Falling out of love


Eugénio de Andrade escreveu que não havia mais palavras depois do adeus, que as palavras se gastam, que só há silêncio. Mentiu, outro poeta que mentiu. Há muitas palavras, tantas que não caberiam em toda a poesia do mundo, e nunca se gastam


Ele adorava os poetas e precisava deles como de pão para a boca, mas sabia que não se pode acreditar em tudo o que escrevem ou dizem, e muito menos julgar que a poesia é a vida ou vice-versa. Não, isso não. Seria o mesmo que julgar que Vinicius de Moraes era bom e belo como os seus versos são ou que Álvaro de Campos era um engenheiro a navegar em lucidez e sensibilidade. Pois, nem um era uma coisa nem o outro a outra, que falha da vida, que possível desapontamento, mas que belíssima poesia.

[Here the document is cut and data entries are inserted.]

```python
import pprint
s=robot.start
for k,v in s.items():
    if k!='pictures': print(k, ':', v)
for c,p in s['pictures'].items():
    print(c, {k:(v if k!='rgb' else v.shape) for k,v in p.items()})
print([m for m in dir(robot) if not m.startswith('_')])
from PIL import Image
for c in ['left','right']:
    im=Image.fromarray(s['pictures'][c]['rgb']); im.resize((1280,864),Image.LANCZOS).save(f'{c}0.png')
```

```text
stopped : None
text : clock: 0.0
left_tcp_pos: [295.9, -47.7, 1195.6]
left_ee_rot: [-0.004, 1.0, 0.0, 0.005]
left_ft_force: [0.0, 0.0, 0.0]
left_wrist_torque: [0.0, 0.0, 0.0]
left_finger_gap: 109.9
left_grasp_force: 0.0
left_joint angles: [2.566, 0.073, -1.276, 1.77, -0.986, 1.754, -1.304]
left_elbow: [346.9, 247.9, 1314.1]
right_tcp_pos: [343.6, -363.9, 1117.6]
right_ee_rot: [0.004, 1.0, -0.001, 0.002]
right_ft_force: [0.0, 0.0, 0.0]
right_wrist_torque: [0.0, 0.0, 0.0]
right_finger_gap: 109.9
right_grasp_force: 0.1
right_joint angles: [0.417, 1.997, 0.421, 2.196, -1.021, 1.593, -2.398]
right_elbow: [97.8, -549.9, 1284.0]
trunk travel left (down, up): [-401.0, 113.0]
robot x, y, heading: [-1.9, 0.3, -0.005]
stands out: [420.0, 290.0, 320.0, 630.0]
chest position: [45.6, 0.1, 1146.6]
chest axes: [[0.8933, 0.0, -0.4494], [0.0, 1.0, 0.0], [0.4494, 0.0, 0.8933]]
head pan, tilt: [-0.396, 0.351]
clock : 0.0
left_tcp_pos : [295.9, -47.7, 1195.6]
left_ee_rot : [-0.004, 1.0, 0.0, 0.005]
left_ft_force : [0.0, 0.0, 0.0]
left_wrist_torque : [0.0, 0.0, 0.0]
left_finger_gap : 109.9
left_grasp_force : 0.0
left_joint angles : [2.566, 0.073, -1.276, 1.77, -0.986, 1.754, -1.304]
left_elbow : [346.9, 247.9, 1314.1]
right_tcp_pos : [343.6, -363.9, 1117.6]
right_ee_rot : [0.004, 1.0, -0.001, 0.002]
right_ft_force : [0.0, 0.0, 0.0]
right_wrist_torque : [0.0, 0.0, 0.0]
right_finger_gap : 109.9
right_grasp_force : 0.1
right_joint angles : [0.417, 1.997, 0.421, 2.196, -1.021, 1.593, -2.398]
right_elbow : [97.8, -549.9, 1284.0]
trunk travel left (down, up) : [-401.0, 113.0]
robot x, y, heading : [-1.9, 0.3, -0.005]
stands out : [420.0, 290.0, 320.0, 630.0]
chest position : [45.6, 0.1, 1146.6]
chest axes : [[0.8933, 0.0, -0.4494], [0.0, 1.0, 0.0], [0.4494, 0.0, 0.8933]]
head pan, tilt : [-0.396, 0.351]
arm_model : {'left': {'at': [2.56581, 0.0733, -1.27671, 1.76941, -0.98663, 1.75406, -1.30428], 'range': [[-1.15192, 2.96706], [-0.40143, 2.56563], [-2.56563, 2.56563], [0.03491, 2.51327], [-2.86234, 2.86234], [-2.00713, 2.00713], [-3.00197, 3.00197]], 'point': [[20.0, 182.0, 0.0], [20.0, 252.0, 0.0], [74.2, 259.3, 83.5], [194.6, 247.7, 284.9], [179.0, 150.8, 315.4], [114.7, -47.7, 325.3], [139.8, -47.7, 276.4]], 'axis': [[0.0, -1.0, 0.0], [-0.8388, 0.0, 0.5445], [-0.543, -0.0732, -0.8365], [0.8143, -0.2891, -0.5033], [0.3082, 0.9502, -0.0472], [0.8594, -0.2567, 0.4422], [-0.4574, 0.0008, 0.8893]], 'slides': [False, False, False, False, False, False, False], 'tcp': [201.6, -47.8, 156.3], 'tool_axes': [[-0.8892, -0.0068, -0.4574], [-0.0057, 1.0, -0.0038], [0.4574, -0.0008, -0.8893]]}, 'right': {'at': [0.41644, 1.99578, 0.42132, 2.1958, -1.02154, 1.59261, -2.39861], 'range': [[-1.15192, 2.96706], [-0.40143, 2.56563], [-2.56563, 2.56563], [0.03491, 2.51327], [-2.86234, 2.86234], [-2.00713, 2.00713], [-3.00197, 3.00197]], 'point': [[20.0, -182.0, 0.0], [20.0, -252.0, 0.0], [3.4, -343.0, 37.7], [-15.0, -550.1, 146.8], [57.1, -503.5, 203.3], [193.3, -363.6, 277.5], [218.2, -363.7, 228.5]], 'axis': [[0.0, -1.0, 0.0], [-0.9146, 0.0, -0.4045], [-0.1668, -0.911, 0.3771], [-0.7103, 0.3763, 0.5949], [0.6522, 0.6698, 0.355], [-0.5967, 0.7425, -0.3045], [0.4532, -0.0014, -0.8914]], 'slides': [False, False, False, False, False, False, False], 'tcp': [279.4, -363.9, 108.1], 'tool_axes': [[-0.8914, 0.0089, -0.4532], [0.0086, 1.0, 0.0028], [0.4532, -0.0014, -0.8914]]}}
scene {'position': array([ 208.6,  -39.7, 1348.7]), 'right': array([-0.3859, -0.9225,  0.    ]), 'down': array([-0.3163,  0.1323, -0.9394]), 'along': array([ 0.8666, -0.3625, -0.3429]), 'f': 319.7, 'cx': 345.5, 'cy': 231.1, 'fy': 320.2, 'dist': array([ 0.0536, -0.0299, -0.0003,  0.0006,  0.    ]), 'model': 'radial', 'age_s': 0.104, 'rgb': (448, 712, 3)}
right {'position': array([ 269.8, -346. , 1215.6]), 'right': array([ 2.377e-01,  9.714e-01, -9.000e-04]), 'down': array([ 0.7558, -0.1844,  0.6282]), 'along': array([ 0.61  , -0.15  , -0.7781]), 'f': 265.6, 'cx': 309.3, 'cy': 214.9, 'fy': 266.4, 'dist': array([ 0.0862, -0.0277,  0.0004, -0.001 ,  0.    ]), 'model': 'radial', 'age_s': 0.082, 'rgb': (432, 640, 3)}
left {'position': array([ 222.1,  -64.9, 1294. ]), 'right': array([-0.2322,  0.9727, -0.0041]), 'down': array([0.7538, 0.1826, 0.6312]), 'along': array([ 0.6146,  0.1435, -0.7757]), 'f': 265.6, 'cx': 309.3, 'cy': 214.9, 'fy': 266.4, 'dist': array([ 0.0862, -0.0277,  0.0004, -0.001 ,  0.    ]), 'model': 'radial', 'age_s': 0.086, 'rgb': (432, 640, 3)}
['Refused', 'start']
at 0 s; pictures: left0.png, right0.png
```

José Gomes Ferreira escreveu que tinha saudades do futuro. Não pode ser verdade, trata-se apenas de um elevado desejo poético, ou de uma figura de estilo (cujo nome, a existir, ele ignorava, mas cultivava) que sublima a dor dizendo o contrário do que se quer dizer. Quando se sai do amor, não se tem saudades do futuro (e, se as há, são escassas), tem-se saudades do que era e do que já não é, e ainda mais saudades do que poderia ter sido e não foi. Talvez José Gomes Ferreira quisesse dizer saudades de um futuro que não foi, talvez isso. Afinal, ele escrevia principalmente sobre a guerra de 39-45 e gritava as saudades que tinha de um futuro qualquer – tão longe, tão sonho, tão cheio de coisas doces e de vida. Ou talvez quisesse apenas dizer, numa espécie de terapêutica poética, que há que tentar sacudir as saudades, porque elas matam, e tentar olhar principalmente para diante. Mas não disse, talvez porque isso seja fácil de dizer, e os poetas que o são de verdade não dizem coisas fáceis. Fácil de dizer, mas muito difícil de fazer, embora isso já não seja um problema da poesia, mas um problema da vida – e continuando a crer (talvez mal?) que a poesia não é a vida, e vice-versa, perdoem os jovens e os literatos, sempre cheios de calorosas ilusões. Ou talvez ele quisesse, afinal, uma outra coisa, talvez quisesse esconjurar o medo do futuro. Como quando se sai do amor. Tem-se muito medo – do vazio, de cair outra vez no amor, sobretudo porque um dia pode haver um novo falling out, e tem-se terror do que se pode dizer à outra pessoa ou o que dela se pode ouvir, ou de ambas as coisas. Isso ele sabia, mas para além disso sabia muito pouco.

Depois do fim há muito para dizer e para ouvir, embora nem sempre seja bom ou possível fazê-lo. Mas as palavras não faltam, as palavras abundam, sufocam, trituram, paralisam. Eugénio de Andrade escreveu que não havia mais palavras depois do adeus, que as palavras se gastam, que só há silêncio. Mentiu, outro poeta que mentiu. Há muitas palavras, tantas que não caberiam em toda a poesia do mundo, e nunca se gastam. O que acontece, muitas vezes, é que as palavras que há depois do fim podem não ser suportáveis, porque ferem e porque esmagam. O fim causa uma ferida, as palavras finais outra, e as duas juntas podem levar à dor insuportável. A poesia não é mesmo a vida, e esta não é aquela. E todos os poetas mentem, ou sublimam, ou disfarçam. Seja o que for, ainda bem, e bem hajam. Bem hajam os poetas e a poesia. E a vida.